Adopté fin mars, le manifeste de France urbaine a permis aux membres de la Commission sécurité de formuler des propositions précises en matière de sécurité publique et de prévention de la radicalisation. La nomination du nouveau gouvernement va donner l’occasion, ces prochaines semaines, d’insuffler une nouvelle dynamique de collaboration entre l’Etat et les collectivités. L’enjeu consistera principalement repenser la gouvernance, la définition des objectifs et des moyens mis en œuvre pour assurer, dans un esprit de co-construction, une politique de sécurité renouvelée.

Ces rencontres entre élus et techniciens sont aussi l’occasion de partager des bonnes pratiques. Cette fois, c’est Orléans qui est venue présenter les dispositifs mis en place par la municipalité en matière de lutte contre les ivresses publiques. Pour se faire, la municipalité a pris une délibération comprenant trois volets : une information renforcée, une convention tripartite ville, Délégation départementale pour la sécurité publique (DDSP), SOS médecins, afin de mettre en place un système de facturation des frais de transport.

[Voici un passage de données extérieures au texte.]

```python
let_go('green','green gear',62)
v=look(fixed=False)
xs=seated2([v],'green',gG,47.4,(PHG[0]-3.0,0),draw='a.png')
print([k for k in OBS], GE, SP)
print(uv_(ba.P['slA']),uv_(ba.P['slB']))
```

Ce dernier volet a été validé par la cour administrative d’appel suite à un contentieux.

La matinée a été clôturée par une audition de Muriel Domenach, secrétaire générale du comité interministériel de prévention de la délinquance et de la radicalisation que nous retrouverons lors de la Conférence des Villes, le 20 septembre prochain, afin de débattre de nos propositions en matière de prévention de la radicalisation.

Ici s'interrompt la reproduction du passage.